2. For the application of the preceding paragraph, only the following can be considered as a serious reason of public safety:

- 1 o . if it concerns suspicion of commission of an act which, according to its legal definition , carries a sentence of imprisonment of twelve years or more and the legal order has been seriously rocked by that act;

- 2 o . if there is a serious risk the suspect will commit an offence which, according to the law, carries a prison sentence of six years or more or whereby the security of the State or the health or safety of persons may be endangered, or give rise to a general danger to goods;

- 3 o . if it concerns suspicion of one of the offences defined in Articles 285, 300, 310, 311, 321, 322, 323a, 326, 326a, 350, 416, 417bis, 420bis or 420quater of the Criminal Code, whereas less than five years have passed since the day on which, on account of one of these offences, the suspect has been irrevocably sentenced to a punishment or measure entailing deprivation of liberty, a measure entailing restriction of liberty or community service, and there is in addition a serious likelihood that the suspect will again commit one of those offences;

- 4 o . if pre-trial detention is reasonably necessary for discovering the truth otherwise than through statements of the suspect.

3. An order for pre-trial detention shall not be issued if there are serious prospects that, in case of a conviction, no irrevocable custodial sentence or a measure entailing deprivation of liberty will be imposed on the suspect, or that he, by the enforcement of the order, would be deprived of his liberty for a longer period than the duration of the custodial sentence or measure.”

Article 80

“1. The trial court can – ex officio , or on the application of the prosecution or at the request of the suspect – order that the pre-trial detention shall be suspended as soon as the suspect, after putting up guarantees or not as the case may be, has declared himself willing to comply with the conditions governing the suspension.
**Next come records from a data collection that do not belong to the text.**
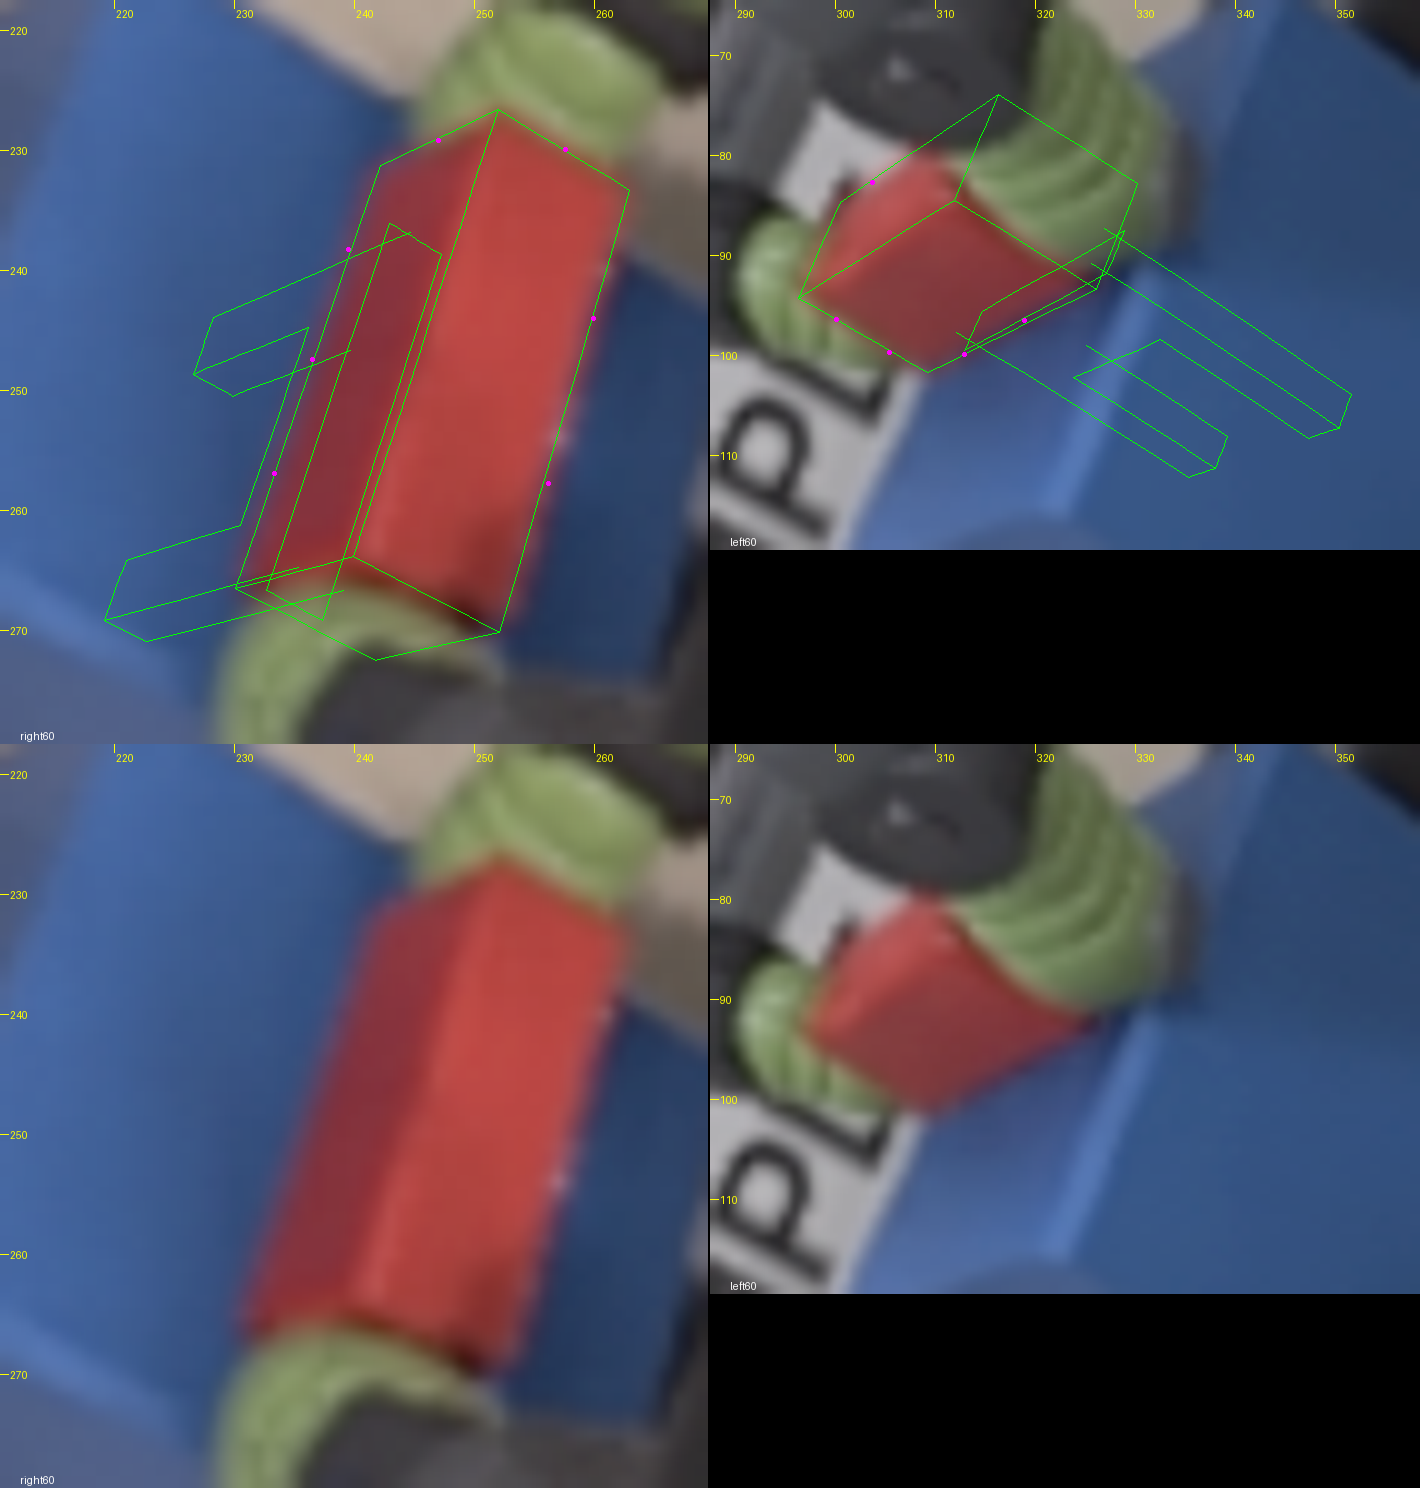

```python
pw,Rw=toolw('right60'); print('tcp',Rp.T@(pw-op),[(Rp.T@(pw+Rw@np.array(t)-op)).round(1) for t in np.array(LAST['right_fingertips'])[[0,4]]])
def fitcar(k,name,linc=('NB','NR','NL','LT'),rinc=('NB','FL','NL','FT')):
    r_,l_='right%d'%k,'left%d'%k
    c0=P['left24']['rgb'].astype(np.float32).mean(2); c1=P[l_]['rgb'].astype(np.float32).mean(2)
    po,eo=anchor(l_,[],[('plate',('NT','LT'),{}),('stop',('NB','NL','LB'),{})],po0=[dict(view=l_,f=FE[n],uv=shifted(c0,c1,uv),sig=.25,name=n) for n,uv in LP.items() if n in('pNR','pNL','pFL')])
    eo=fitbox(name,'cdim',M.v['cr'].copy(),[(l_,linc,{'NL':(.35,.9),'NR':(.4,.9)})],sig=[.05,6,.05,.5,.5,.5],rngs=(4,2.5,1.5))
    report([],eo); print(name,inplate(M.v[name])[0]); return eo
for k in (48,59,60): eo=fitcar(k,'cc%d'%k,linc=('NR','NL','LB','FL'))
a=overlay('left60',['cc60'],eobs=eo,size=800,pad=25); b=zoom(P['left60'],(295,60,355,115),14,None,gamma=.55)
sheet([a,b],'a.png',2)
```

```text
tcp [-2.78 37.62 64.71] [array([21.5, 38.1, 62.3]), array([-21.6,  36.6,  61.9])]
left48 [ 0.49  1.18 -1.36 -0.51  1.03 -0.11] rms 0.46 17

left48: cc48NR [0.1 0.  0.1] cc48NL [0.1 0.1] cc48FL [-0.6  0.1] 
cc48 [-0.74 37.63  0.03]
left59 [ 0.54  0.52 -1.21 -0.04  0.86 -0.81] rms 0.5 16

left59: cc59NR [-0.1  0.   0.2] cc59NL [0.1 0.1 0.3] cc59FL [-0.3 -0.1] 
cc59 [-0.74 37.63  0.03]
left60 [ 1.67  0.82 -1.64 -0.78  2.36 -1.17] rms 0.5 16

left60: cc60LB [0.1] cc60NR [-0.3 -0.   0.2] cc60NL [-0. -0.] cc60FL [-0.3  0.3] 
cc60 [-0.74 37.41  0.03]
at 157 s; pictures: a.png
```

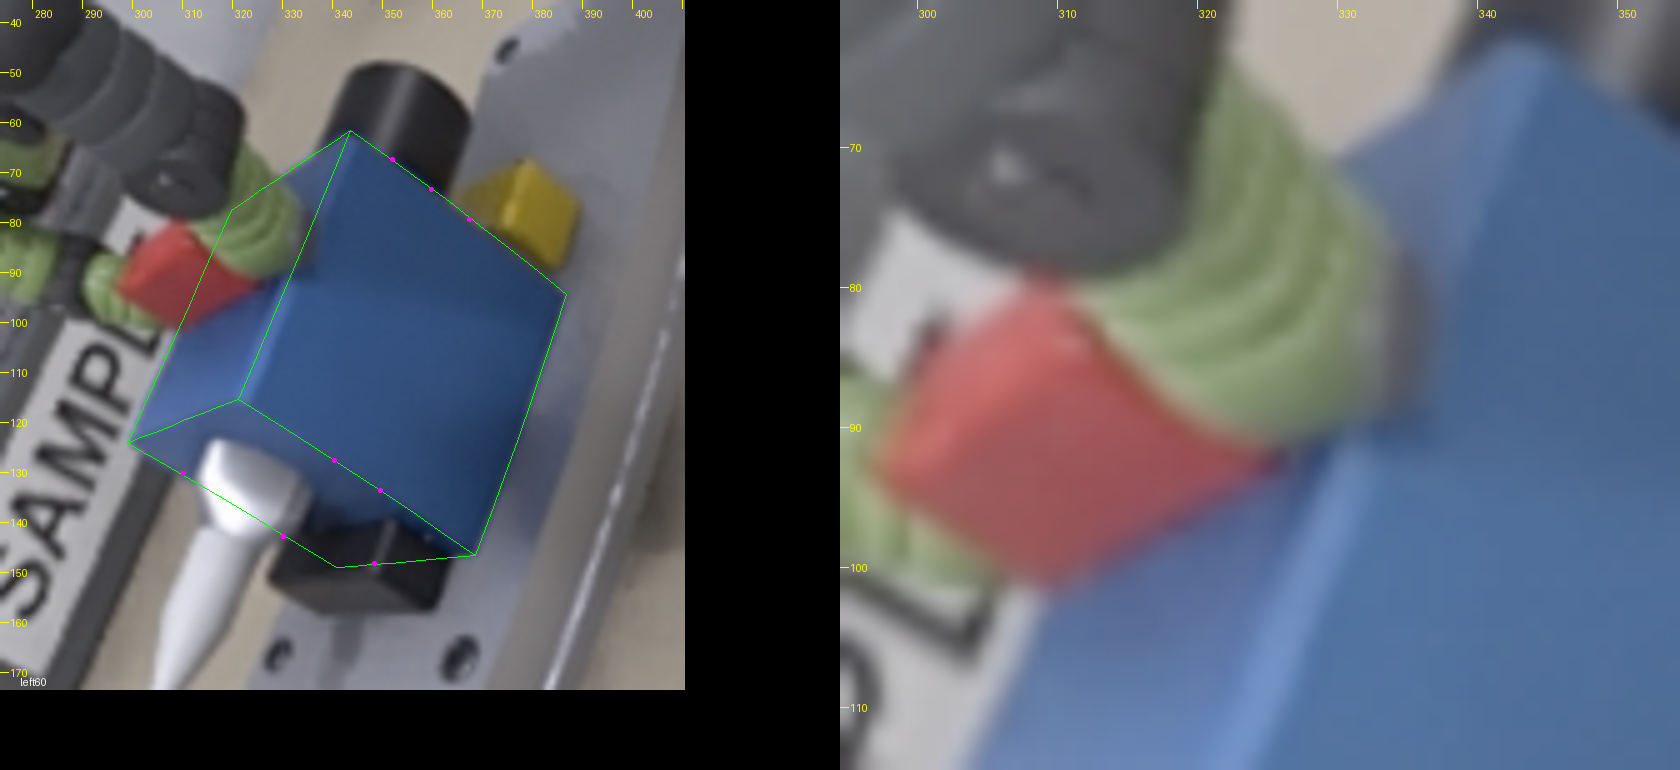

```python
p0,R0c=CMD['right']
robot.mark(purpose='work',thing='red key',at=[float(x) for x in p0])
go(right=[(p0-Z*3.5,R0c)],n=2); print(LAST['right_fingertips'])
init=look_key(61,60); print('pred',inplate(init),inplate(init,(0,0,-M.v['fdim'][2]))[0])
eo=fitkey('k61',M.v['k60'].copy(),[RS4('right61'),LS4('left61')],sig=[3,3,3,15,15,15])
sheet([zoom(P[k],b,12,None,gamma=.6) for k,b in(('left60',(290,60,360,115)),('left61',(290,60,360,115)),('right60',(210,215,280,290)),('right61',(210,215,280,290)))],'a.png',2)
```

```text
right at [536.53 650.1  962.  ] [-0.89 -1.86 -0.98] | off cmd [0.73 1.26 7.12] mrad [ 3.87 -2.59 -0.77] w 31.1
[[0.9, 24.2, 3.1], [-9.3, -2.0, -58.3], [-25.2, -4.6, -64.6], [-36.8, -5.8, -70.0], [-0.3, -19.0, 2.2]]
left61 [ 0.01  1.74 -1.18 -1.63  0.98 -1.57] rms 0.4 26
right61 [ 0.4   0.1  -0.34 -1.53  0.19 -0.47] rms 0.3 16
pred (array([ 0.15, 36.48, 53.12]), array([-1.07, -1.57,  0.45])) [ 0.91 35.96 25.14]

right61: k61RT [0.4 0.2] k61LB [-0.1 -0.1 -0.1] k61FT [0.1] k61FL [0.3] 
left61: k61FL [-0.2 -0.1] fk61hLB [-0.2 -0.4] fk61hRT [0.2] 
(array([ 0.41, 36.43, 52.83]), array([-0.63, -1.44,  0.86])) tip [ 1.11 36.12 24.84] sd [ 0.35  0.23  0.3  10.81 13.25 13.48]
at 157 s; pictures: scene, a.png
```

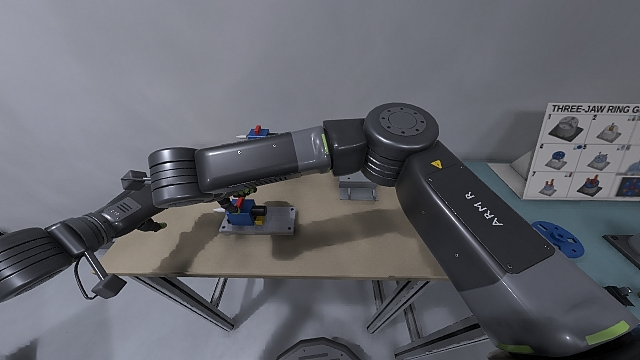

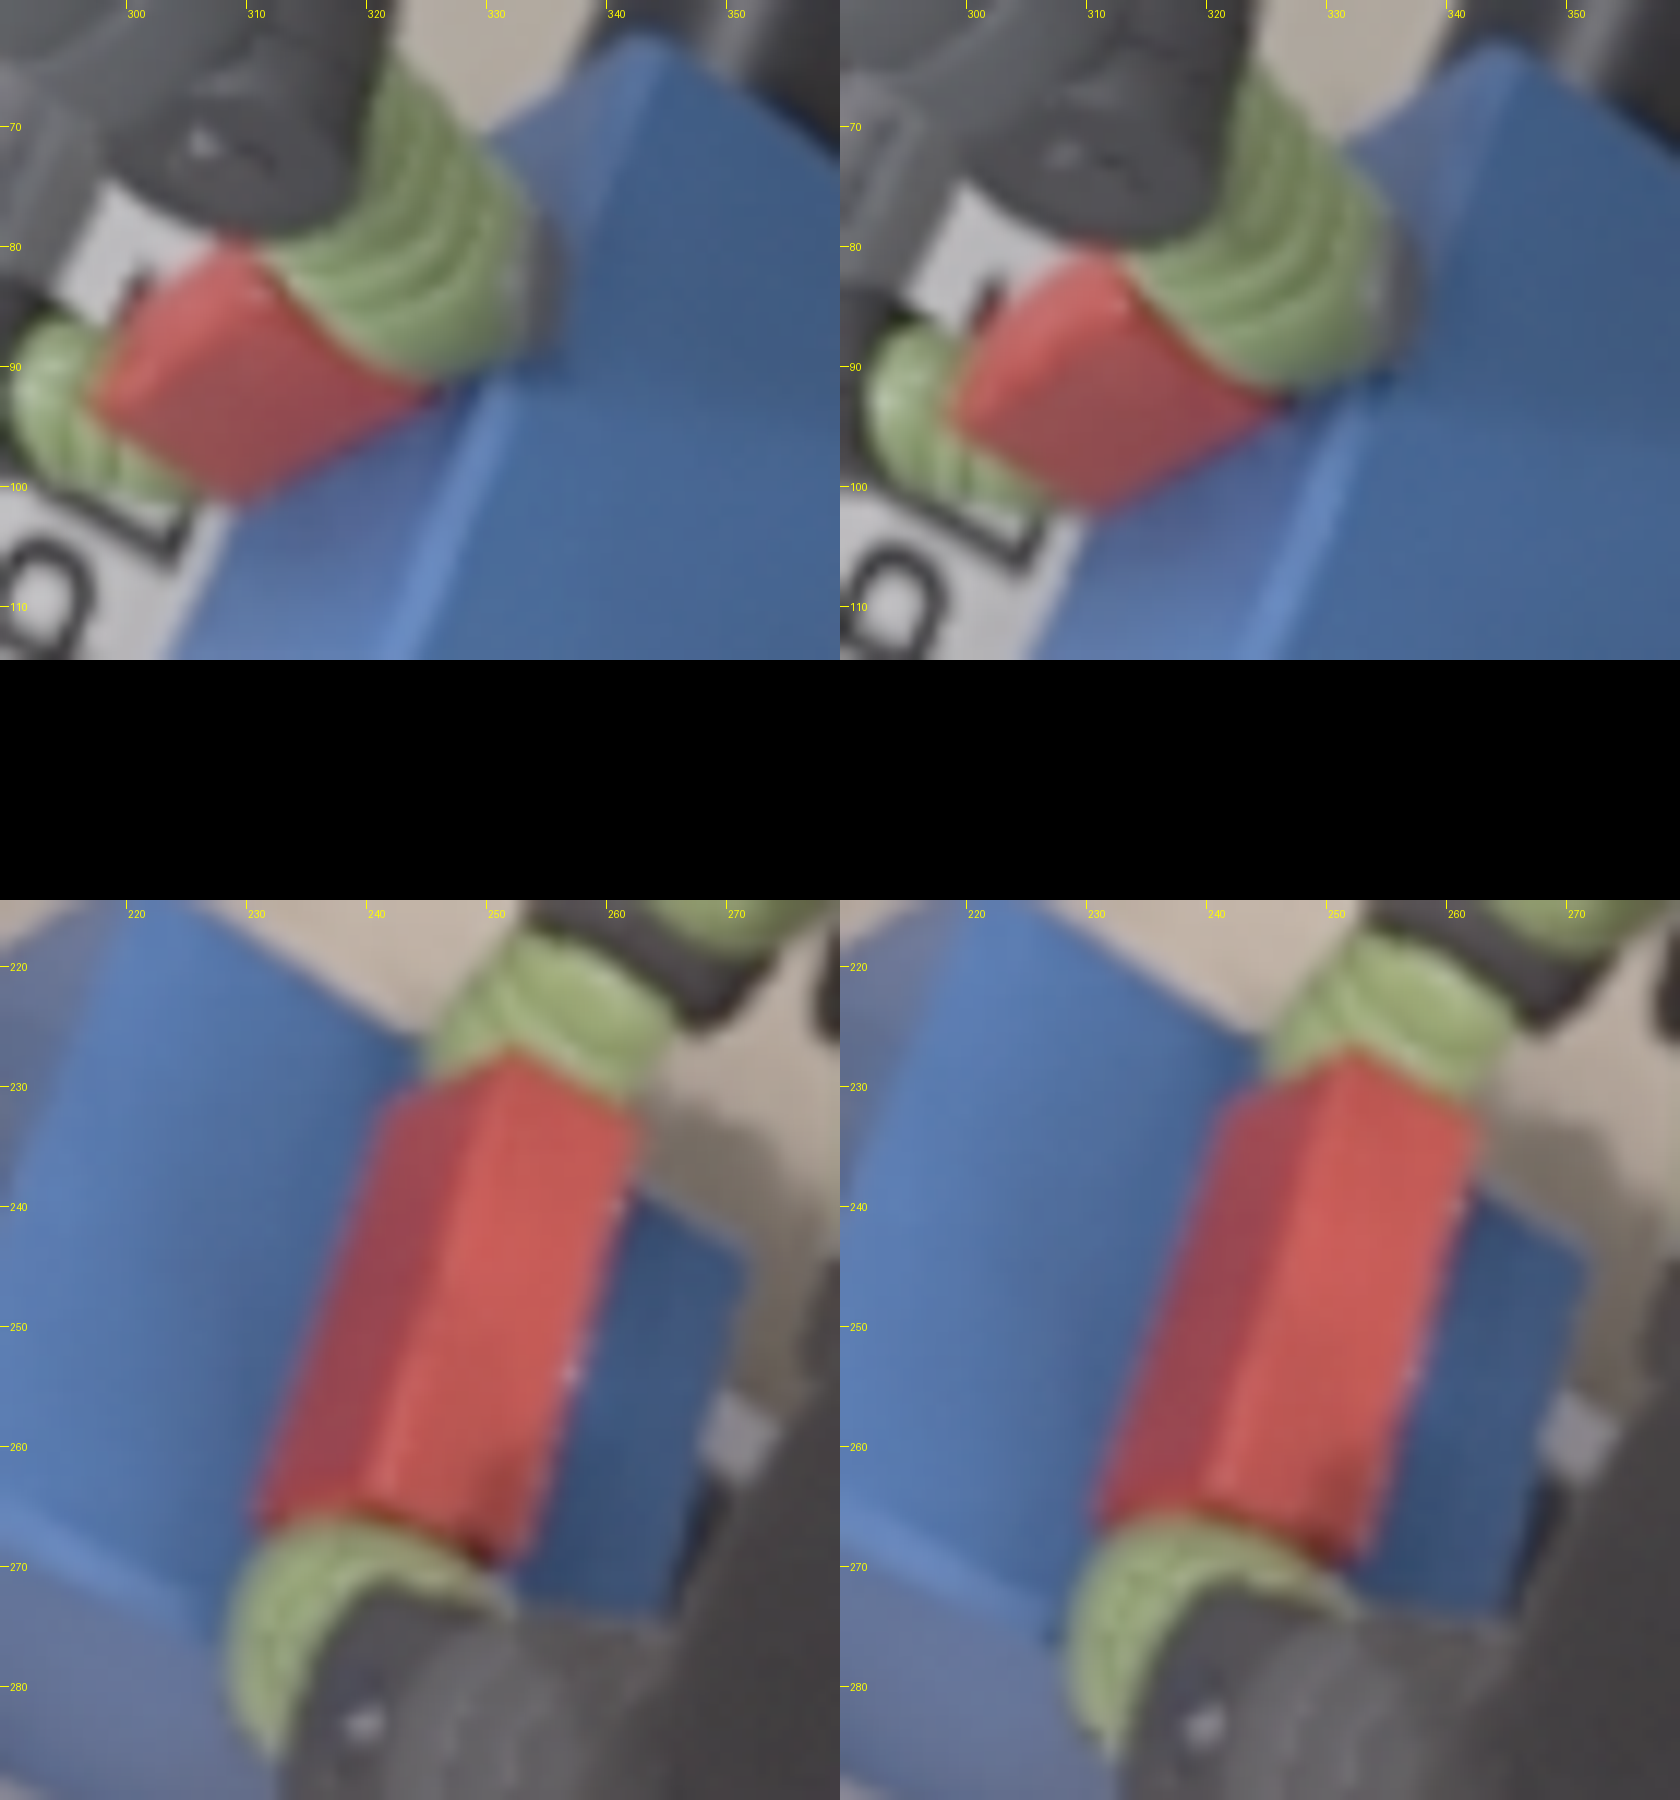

Such application or request shall state reasons.

2. The conditions governing the suspension shall in all cases include the following:

-1. that the suspect not seek to evade the execution of the pre-trial detention order if its suspension should be terminated;

-2. that the suspect, should he be sentenced to a custodial sentence other than [in lieu of a fine or a community service order] for the criminal act for which the pre-trial detention was ordered, not seek to evade its execution. ...”

COMPLAINT

The applicant complains under Article 5 § 3 of the Convention that from 27 September 2007 until 4 December 2007 he was kept in pre-trial detention without adequate justification, or in the alternative, that the pertinent decision of the Regional Court gave insufficient reasons .

QUESTIONS TO THE PARTIES

1. Upon resumption of the trial (on 25 September 2005), when was the applicant taken back into detention? The parties are requested to submit any relevant documents.

2 . The parties are requested to submit the following documents in order to complete the Court ’ s case file:

2a. Copies of the Regional Court ’ s periodic orders for the prolongation of the applicant ’ s extended detention on remand, given between 11 April 2006 and 7 May 2007;

2b. A copy of the applicant ’ s appeal against the extension order of 11 April 2006;

2c. Copies of the document or documents reflecting the applicant ’ s counsel ’ s further request on 15 November 2007 for the lifting or, in the alternative, the suspension of the pre-trial detention order and the refusal thereof;

2d. Copies of the Regional Court ’ s judgment of 21 December 2007 and of any judgments given on appeal ( hoger beroep ) or appeal on points of law ( cassatie ).

3 . Was the applicant ’ s pre-trial detention between 25 September 2007 and 4 December 2007 justified under Article 5 § 1 (c) of the Convention?

In particular, were the grounds stated by the Regional Court sufficient?